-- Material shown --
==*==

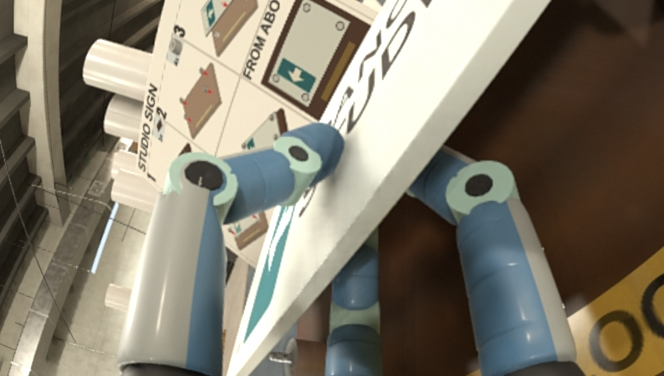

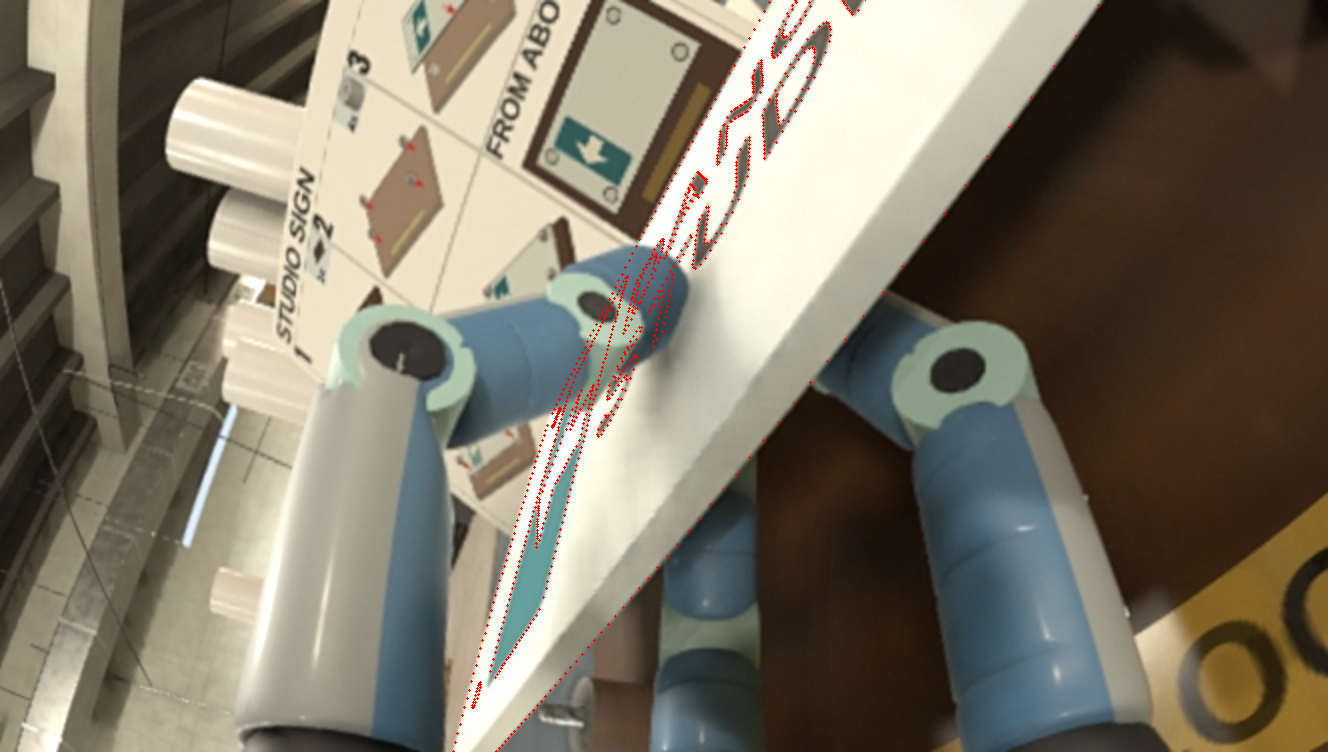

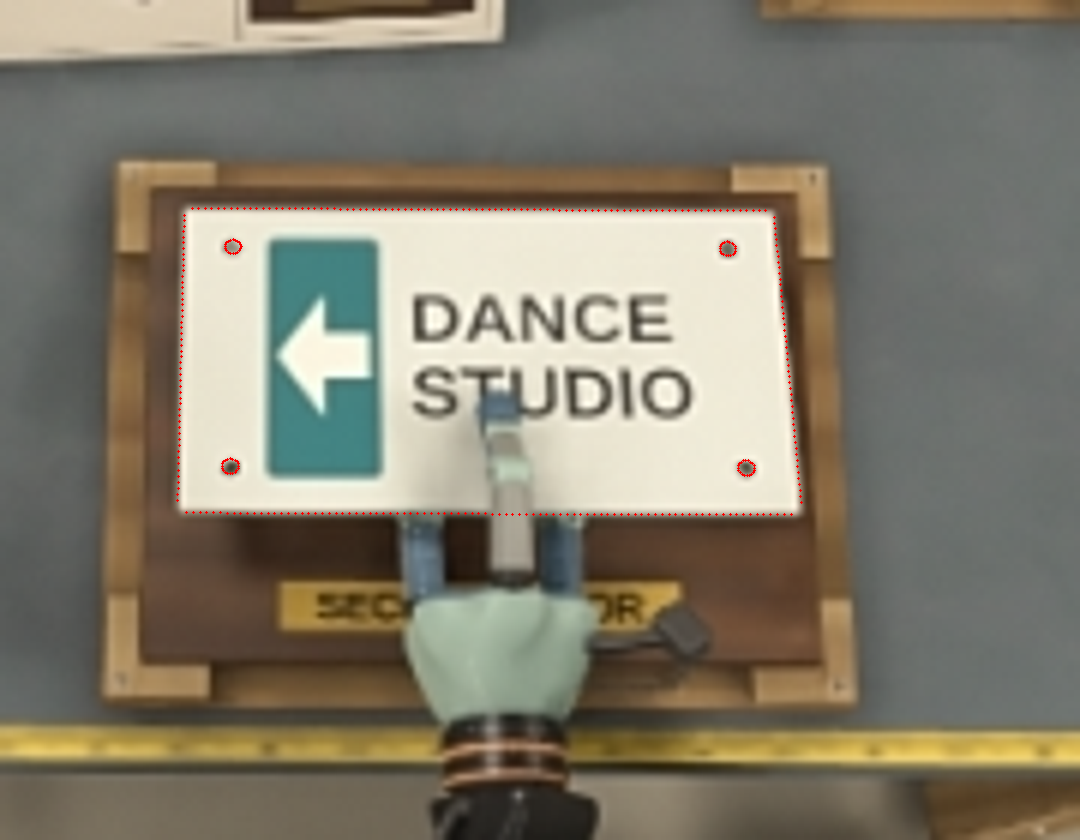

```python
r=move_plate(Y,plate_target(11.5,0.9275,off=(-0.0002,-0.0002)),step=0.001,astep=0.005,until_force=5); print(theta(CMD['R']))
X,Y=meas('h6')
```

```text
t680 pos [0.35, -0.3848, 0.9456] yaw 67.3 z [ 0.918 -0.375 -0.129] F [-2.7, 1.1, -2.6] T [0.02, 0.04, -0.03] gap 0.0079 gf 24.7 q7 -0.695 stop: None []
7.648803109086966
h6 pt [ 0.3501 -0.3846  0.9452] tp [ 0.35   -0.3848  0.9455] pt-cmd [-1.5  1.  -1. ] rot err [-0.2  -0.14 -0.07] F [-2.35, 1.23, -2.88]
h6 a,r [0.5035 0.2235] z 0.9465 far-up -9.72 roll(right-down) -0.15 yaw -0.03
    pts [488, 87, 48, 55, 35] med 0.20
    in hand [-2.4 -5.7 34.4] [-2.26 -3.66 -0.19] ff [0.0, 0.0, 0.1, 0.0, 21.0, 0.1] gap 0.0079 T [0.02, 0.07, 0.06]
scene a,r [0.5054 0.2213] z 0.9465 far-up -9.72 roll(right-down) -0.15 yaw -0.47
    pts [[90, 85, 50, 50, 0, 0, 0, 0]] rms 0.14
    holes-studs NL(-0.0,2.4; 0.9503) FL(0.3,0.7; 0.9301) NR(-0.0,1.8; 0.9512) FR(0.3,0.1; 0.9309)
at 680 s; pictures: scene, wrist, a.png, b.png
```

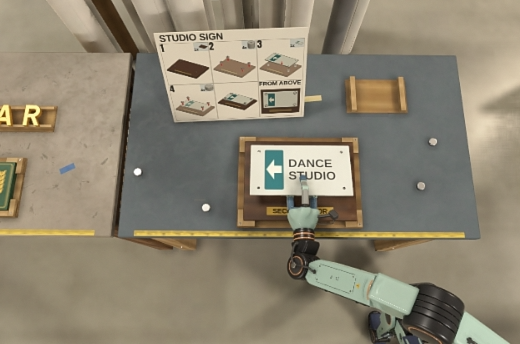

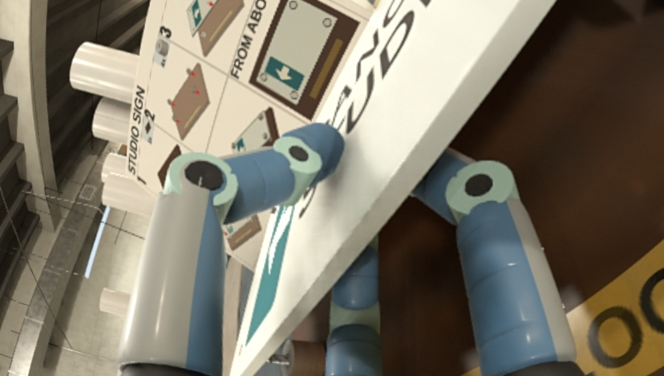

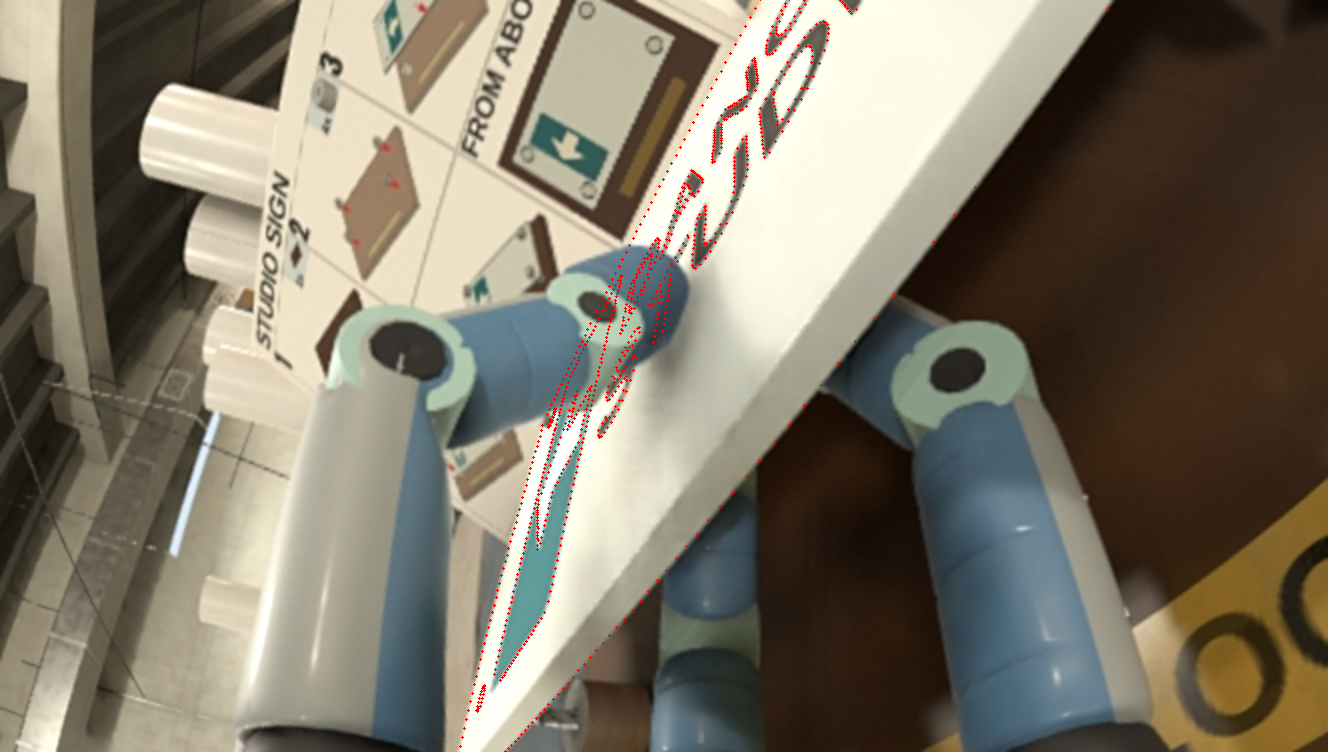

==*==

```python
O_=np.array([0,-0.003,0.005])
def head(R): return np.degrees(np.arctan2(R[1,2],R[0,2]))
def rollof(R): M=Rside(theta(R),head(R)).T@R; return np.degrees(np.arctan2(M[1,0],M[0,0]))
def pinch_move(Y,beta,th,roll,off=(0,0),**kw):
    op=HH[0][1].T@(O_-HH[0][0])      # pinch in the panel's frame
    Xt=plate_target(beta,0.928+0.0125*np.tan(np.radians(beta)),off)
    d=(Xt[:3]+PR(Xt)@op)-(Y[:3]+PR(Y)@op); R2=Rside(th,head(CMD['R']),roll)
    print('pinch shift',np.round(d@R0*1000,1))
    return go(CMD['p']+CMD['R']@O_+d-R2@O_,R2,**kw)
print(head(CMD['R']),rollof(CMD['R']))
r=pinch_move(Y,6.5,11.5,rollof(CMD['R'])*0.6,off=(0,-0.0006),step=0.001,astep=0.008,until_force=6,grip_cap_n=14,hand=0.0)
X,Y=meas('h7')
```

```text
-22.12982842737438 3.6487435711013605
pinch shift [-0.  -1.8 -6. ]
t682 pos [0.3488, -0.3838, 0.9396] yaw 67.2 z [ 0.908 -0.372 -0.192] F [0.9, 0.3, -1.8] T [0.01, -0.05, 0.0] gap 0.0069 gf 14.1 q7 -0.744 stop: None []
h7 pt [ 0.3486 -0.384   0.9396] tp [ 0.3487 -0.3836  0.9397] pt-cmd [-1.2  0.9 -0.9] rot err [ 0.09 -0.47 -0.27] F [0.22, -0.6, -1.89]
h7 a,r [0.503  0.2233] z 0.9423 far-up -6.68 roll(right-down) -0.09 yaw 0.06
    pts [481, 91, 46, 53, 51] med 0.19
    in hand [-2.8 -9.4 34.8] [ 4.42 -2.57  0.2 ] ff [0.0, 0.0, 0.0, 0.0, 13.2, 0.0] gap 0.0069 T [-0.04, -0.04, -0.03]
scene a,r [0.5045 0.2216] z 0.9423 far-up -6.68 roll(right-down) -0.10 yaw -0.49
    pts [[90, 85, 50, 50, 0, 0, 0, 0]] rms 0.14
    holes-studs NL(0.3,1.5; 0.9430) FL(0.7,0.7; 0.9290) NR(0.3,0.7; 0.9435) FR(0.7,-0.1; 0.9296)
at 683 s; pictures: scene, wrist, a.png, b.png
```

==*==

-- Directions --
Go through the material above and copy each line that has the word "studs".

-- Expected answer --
    holes-studs NL(-0.0,2.4; 0.9503) FL(0.3,0.7; 0.9301) NR(-0.0,1.8; 0.9512) FR(0.3,0.1; 0.9309)
    holes-studs NL(0.3,1.5; 0.9430) FL(0.7,0.7; 0.9290) NR(0.3,0.7; 0.9435) FR(0.7,-0.1; 0.9296)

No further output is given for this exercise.